De esta lógica replicativa se salvaría el erotismo, que Toutain entiende dominado más por el sistema nervioso que por la pulsión imitativa; aunque tal vez sería preferible hablar de impulso sexual a secas, ya que el erotismo —entendido como revestimiento cultural del sexo— sí está sometido al influjo social. La conclusión del autor no cambiaría por ello un ápice: la identidad personal, nos dice, sólo puede estar constituida por cualidades compartidas. Falta, sin embargo, por determinar si toda nuestra identidad está constituida por cualidades compartidas, si sólo lo está una parte de la misma, o si la identidad es el producto dinámico de las interrelaciones entre lo personal y lo compartido. Dado que Toutain admite la posibilidad de escapar a la lógica imitativa mediante el pensamiento autónomo, que en este contexto podríamos definir como el examen crítico de nuestras influencias, la copia del otro no es la única posibilidad del ser humano. De la misma manera, a la vista de la complejidad que reviste la imitación en nuestra especie, no parece que imitemos automáticamente aquello que tenemos cerca sino que imitamos a quienes nos gustan o atraen. Pero, ¿cómo decidimos eso, si es que podemos hablar de una decisión propiamente dicha? Y especialmente: si todo es imitación, ¿de dónde sale la primera conducta? Este dilema puede traducirse al lenguaje sobre el deseo mimético de René Girard: ¿cómo tiene lugar el primer deseo, al que ningún otro ha precedido, hacia el que se dirigen luego los demás?

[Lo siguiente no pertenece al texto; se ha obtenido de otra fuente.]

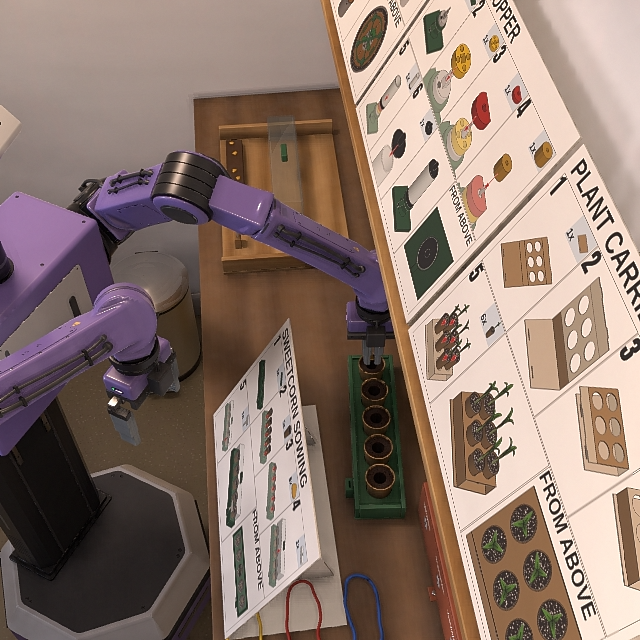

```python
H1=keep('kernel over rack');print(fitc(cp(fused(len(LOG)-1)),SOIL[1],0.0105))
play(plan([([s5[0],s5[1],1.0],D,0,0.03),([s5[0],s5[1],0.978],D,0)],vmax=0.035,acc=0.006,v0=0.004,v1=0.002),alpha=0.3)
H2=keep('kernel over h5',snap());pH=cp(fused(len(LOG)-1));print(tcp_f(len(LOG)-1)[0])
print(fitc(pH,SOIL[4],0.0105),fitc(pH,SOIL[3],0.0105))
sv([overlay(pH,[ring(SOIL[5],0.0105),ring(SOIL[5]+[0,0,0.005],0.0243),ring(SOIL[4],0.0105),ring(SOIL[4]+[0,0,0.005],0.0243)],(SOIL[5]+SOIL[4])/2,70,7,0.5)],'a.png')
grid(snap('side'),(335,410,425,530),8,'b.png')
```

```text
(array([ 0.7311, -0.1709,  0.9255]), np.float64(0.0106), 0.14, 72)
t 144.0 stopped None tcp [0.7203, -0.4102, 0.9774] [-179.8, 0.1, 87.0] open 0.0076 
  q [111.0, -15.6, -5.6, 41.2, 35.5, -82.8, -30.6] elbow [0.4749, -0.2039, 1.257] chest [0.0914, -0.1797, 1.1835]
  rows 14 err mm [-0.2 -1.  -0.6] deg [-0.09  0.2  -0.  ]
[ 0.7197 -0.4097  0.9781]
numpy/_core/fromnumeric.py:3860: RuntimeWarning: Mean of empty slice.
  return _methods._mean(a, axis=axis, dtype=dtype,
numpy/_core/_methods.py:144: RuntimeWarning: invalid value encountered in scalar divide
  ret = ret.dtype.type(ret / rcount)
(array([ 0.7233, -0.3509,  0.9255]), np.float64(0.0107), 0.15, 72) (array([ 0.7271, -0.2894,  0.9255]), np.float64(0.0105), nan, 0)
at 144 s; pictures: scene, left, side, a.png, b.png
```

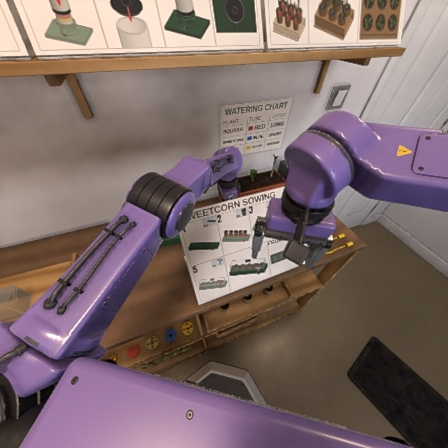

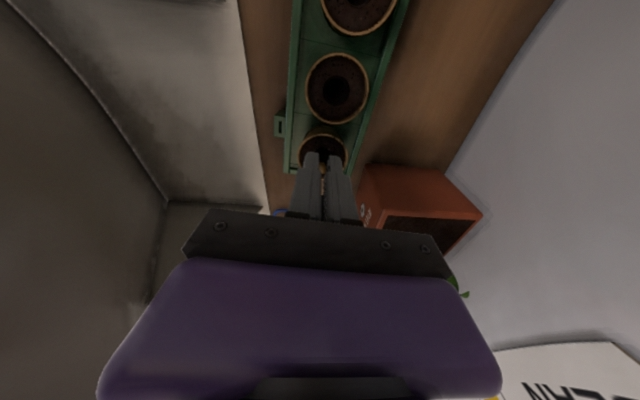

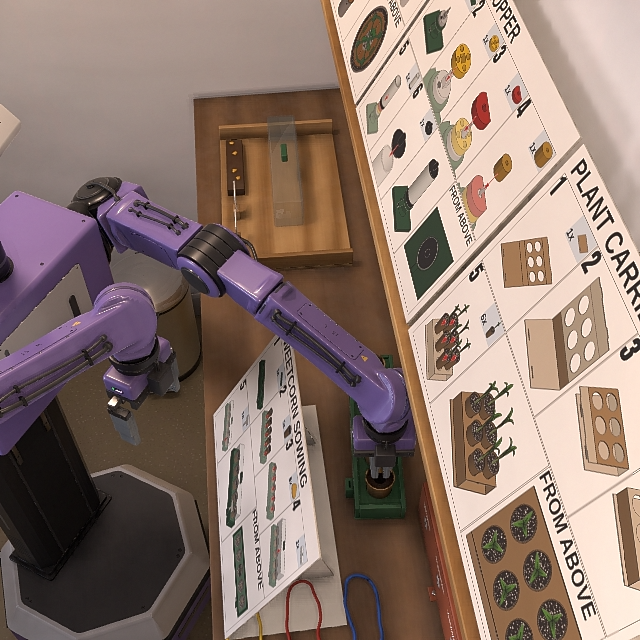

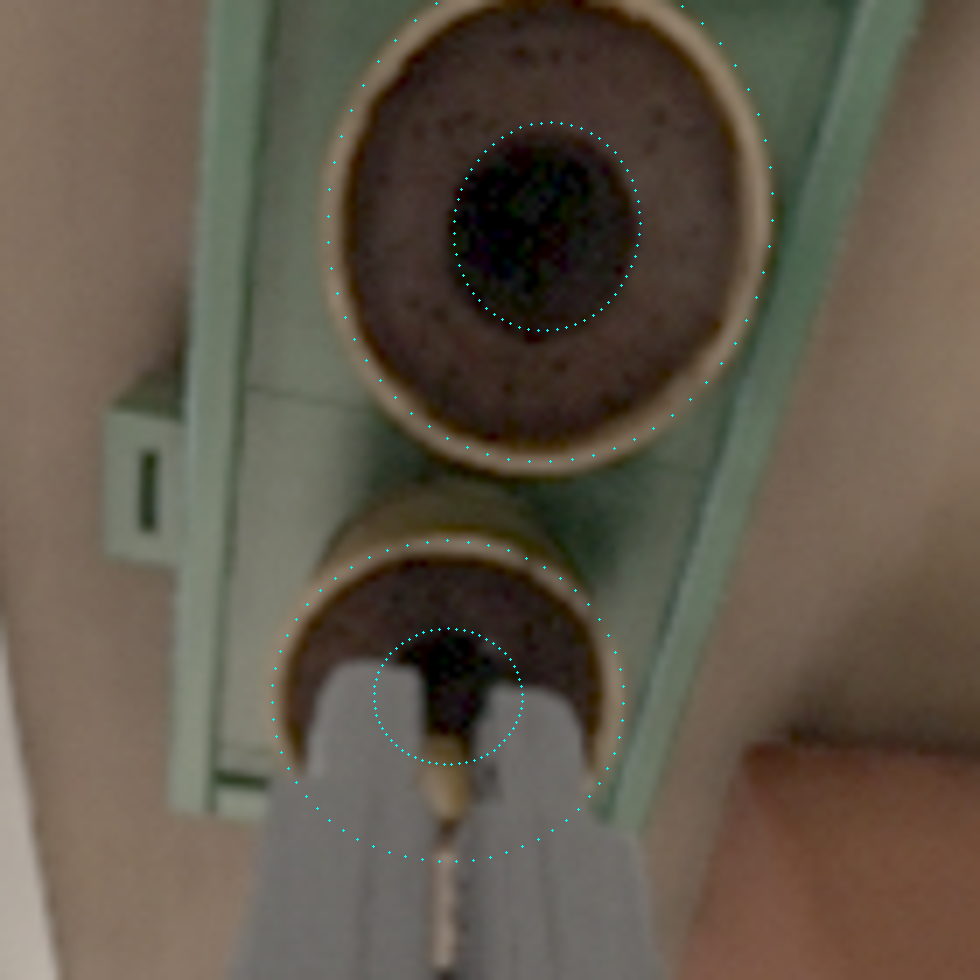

Valgan estos interrogantes para dar idea de las dificultades que comporta el estudio de la imitación. Acierta Toutain cuando vuelve su mirada hacia los griegos, que ya se plantearon este problema: Aristóteles dijo que el hombre es el animal más imitador de todos. En particular, a Toutain le interesa el significado de la mímesis en la obra de Platón y Aristóteles, que se aparece al lector como inicialmente desconectado del hilo principal del ensayo y termina, sin embargo, por revelarse como una extensión natural del mismo. Y ello porque, tras citar a figuras de autoridad que niegan que Platón tuviera una doctrina de las ideas, siendo estas últimas una forma poética de presentar una filosofía y no una realidad externa al ámbito de la experiencia humana, el autor nos recuerda que la poesía es en Grecia un vehículo de transmisión cultural orientado a la educación del ciudadano. Desde este punto de vista, mímesis y virtud estarían relacionadas; existiría así una «buena» imitación. Pero se nota que a Toutain le interesa más el empleo que Sócrates hace de la mímesis para designar el comportamiento patológico del público asistente a las representaciones poéticas, haciéndose así referencia a estados o momentos en los que el ser humano se entrega al instinto primario de la identificación en lugar de singularizarse a través de la razón. Dicho sea sin necesidad de precisar el contenido de la imitación, pues se acaba de decir que también la elevación y la virtud pueden imitarse; al requerir de un mayor esfuerzo, son menos populares.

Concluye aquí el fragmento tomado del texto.